Biko founded the Black Consciousness movement, urging young people to commit themselves to the fight against apartheid.

In his article Black Consciousness and the Quest for True Humanity, Biko noted that, “the racism we meet is not only on an individual basis; is it also institutionalised to make it look like the South African way of life. Although of late there is a feeble attempt to gloss over the racist elements in the system, it is still true that the system derives its nourishment from anti-black attitudes in society.”

We asked former president of the Azanian People’s Organisation (Azapo), Dr Itumeleng Mosala about the position of black consciousness in South African society today.

Mosala explained that Black Consciousness has never been more important than it is today.

He described the emphasis placed on the dignity of the human person and in particular the dignity of the black person considering what the system of apartheid was intended to do: dehumanise black people.

He further explained that Black Consciousness always linked apartheid to colonialism, which had in many different ways facilitated the dehumanisation of black people.

“The view was always when our own people take over political machinery and when freedom comes there will be an undoubted affirmation of the dignity of black people,” Mosala said.

He said the last 22 years, with the exception of the Constitution, have seen nothing but the continuity of the oppression of black people, including violence against women and children, lack of access to basic services, and poor community safety.

“Because we call ourselves democratic, the challenges are bigger than before.
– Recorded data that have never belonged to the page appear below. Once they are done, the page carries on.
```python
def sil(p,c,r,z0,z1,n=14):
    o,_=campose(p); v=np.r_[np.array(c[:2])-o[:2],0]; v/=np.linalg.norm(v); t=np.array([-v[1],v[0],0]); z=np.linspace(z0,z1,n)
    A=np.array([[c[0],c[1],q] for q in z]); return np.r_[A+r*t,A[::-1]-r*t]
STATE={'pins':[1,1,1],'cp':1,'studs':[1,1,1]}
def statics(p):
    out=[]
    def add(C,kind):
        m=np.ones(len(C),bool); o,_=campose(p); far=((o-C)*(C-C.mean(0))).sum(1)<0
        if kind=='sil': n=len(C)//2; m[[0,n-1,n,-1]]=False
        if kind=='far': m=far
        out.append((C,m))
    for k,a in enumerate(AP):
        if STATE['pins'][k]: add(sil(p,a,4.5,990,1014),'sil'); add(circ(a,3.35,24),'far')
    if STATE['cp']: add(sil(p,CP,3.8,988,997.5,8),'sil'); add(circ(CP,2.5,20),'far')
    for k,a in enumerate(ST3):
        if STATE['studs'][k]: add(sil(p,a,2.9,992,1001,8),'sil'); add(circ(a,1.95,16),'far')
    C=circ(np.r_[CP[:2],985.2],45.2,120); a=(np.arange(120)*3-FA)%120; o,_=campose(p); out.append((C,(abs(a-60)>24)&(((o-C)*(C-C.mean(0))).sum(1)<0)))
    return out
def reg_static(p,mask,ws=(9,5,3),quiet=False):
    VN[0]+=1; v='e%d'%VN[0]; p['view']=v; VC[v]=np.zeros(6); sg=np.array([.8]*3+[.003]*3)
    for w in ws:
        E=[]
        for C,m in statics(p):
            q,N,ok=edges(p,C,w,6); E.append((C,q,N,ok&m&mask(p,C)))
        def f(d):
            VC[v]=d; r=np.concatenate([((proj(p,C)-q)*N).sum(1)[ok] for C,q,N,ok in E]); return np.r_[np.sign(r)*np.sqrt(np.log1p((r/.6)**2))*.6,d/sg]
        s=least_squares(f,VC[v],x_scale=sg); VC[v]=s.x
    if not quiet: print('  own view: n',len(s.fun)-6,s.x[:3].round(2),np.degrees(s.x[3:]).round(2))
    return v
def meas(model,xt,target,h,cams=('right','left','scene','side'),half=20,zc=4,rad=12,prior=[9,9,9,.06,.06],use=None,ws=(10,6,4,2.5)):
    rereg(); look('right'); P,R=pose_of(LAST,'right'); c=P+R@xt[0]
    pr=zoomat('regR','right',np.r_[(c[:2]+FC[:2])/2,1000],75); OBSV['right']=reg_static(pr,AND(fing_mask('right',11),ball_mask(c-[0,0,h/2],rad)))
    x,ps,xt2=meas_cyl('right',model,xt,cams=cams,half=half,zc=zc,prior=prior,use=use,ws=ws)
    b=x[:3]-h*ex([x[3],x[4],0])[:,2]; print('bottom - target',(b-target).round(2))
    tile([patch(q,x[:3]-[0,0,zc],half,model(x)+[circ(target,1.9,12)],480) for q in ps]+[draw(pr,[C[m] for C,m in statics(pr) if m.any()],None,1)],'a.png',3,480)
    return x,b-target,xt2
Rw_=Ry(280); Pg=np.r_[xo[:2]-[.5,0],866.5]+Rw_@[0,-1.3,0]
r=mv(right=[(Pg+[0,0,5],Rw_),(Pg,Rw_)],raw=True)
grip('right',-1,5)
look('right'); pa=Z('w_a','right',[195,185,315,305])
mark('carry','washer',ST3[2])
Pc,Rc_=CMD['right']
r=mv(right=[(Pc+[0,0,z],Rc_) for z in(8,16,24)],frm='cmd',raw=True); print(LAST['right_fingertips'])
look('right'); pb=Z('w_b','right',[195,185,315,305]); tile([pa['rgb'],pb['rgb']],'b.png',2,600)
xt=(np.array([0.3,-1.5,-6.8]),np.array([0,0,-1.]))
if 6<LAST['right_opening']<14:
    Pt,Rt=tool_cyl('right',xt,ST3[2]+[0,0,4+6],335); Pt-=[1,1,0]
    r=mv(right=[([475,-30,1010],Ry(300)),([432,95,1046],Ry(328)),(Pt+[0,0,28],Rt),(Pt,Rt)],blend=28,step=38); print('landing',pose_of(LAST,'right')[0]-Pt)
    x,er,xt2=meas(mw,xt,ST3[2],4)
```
When the president of the country behaves as President Zuma behaves, the principles of Black Consciousness have been negated. When we have a ruling party that is arrogant and (has) not cared about ordinary people… If you look at our failures in the education system there is absolutely no doubt that the principles of Black Consciousness have been negated,” Mosala explained.

He ascribed the decline of the popularity of the name of the Black Consciousness movement on a lack of resources and access to political power saying, “we were not popular enough in the beginning.”

After winning one seat in the 2004 and 2009 national elections, Azapo lost that too in the 2014 election. In 2006 it won 0.3% in local government elections, which declined to 0.2% in 2011.

He said that although it is not named, the principles of Black Consciousness live on.

At its inauguration in 2015, Socialist Party of Azania (Sopa) president Lybon Mabasa said the EFF represented the future of and a new possibility for South Africa and Sopa “was not afraid to associate with anybody who said the land must be returned to its owners and that the mines must be nationalised … The EFF can be assured of our support.”